The Race Towards True Textless Speech Translation

October 4, 2021
AppTek

Today, common approaches to automatic speech-to-speech translation have traditionally been performed through cascading multiple speech and language technologies. Such pipelines begin with automatic speech recognition (ASR) to produce a transcript of the original audio source, followed by neural machine translation (NMT) to turn the ASR-produced transcript into translated text in the target language. Text-to-speech (TTS) technology is then utilized to convert the NMT-translated text back into natural-sounding synthesized audio. Such functionality can be found in our AppTek Speech Translate app.

Native textless speech translation, on the other hand, is an attempt to produce the same results in a completely textless manner, meaning by not using any intermediate textual representations in the source or the target language to produce the translated audio output.  For a long time, this has been considered something akin to science fiction, however, for the past three years, researchers Parnia Bahar and her colleagues at AppTek have been developing exactly that [1], [4]. 

In the first step to producing true speech-to-speech translation, AppTek’s scientists trained and released a neural speech-to-text translation system that translates, as an example, English audio straight into German text. This system is trained end-to-end which means that some automatic speech recognition (ASR) errors can be avoided with the help of the downstream translation constraints.

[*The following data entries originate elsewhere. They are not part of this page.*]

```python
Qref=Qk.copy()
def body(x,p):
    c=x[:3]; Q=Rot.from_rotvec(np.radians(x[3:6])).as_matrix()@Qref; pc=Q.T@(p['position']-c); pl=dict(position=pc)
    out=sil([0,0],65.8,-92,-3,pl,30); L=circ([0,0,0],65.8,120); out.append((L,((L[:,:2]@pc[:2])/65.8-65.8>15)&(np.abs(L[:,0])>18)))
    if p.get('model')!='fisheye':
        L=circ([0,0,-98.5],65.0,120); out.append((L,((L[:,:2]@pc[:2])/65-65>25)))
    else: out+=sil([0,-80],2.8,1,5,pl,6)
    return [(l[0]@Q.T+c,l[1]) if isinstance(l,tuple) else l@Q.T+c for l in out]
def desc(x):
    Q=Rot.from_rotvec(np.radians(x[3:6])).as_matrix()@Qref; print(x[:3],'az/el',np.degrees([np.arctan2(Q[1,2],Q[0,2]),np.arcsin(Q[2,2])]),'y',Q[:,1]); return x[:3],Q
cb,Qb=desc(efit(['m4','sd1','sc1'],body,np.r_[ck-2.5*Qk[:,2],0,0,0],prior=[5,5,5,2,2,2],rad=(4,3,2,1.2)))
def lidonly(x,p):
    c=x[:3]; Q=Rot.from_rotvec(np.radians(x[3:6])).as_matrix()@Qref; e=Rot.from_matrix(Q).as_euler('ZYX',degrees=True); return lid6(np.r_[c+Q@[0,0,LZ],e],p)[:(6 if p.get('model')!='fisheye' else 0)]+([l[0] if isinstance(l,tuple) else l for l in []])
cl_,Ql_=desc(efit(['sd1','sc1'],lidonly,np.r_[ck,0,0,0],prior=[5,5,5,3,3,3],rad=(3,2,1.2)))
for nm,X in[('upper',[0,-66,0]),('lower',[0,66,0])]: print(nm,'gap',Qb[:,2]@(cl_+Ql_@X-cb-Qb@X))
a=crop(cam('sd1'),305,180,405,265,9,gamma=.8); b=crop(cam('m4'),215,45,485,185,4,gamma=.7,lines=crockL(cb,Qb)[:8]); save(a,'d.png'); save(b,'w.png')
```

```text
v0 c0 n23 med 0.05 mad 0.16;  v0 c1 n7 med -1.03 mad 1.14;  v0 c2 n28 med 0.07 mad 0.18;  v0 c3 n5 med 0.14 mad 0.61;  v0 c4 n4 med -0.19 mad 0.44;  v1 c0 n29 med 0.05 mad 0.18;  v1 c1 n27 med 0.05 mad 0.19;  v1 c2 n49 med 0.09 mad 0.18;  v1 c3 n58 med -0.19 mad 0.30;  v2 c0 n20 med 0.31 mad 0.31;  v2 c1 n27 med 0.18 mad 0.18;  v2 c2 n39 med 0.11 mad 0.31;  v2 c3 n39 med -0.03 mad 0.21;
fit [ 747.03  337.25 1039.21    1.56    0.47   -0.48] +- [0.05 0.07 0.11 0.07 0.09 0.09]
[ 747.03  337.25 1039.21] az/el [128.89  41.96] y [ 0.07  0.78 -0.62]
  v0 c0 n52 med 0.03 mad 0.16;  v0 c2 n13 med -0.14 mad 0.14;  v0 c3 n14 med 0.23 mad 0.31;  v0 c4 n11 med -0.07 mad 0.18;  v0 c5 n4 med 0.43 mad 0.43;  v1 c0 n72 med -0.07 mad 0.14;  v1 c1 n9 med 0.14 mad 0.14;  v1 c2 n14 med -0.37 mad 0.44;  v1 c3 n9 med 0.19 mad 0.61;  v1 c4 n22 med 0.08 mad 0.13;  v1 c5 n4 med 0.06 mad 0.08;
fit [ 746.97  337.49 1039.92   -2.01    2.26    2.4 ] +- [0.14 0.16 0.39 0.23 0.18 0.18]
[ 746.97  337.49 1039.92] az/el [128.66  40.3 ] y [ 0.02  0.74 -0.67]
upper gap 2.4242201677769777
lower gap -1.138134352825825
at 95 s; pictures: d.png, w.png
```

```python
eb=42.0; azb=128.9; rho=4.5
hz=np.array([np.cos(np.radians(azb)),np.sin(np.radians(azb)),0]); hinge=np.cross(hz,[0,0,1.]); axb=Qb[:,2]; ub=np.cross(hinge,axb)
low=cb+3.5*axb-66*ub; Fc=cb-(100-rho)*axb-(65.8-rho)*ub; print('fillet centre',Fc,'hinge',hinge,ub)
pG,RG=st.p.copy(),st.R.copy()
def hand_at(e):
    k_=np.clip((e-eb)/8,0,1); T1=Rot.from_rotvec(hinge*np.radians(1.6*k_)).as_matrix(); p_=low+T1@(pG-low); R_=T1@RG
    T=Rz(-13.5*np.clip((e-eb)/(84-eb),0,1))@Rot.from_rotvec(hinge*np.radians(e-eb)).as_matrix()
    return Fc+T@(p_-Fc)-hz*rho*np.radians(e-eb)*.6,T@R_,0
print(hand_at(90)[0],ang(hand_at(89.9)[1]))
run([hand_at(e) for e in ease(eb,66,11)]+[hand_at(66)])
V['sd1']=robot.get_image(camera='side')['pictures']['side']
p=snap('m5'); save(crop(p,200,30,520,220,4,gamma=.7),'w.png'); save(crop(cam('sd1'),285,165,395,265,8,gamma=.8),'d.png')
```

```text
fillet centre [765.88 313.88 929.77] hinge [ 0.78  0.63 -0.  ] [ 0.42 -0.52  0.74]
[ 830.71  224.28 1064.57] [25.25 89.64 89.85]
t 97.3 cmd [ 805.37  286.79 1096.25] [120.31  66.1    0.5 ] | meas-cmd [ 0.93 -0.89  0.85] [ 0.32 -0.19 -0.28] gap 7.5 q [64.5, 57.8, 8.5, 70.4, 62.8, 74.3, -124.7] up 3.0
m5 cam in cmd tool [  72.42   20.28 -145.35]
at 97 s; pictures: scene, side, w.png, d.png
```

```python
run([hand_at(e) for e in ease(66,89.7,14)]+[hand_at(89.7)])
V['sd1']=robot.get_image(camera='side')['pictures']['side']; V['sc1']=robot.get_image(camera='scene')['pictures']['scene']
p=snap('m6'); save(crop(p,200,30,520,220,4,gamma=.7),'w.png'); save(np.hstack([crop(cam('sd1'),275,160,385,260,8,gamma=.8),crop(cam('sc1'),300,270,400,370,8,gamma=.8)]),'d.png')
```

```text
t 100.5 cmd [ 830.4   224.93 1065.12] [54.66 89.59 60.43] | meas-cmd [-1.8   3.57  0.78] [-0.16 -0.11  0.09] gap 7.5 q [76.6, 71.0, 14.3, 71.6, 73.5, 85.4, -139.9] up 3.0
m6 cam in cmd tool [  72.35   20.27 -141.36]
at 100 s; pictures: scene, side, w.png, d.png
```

The challenge thus far to train such a system is to find suitable training data – triplets of source language audio recordings, their transcriptions in the same language and their translations into the target language.  Such data is quite rare and expensive. With various sophisticated data augmentation techniques, it is possible to also leverage other, more accessible types of data, such as audio plus transcripts in the source language only. Automatic translations of transcripts can be generated using a high-quality text translation system and then used as synthetic training data for training the speech-to-text translation system. This is done with NMT systems which are adapted to spoken content both in terms of domain (e.g., media and entertainment), but also in terms of the form of the text (written text is converted to its spoken form, with numbers, dates, etc., spelled out) which can also help in the second step.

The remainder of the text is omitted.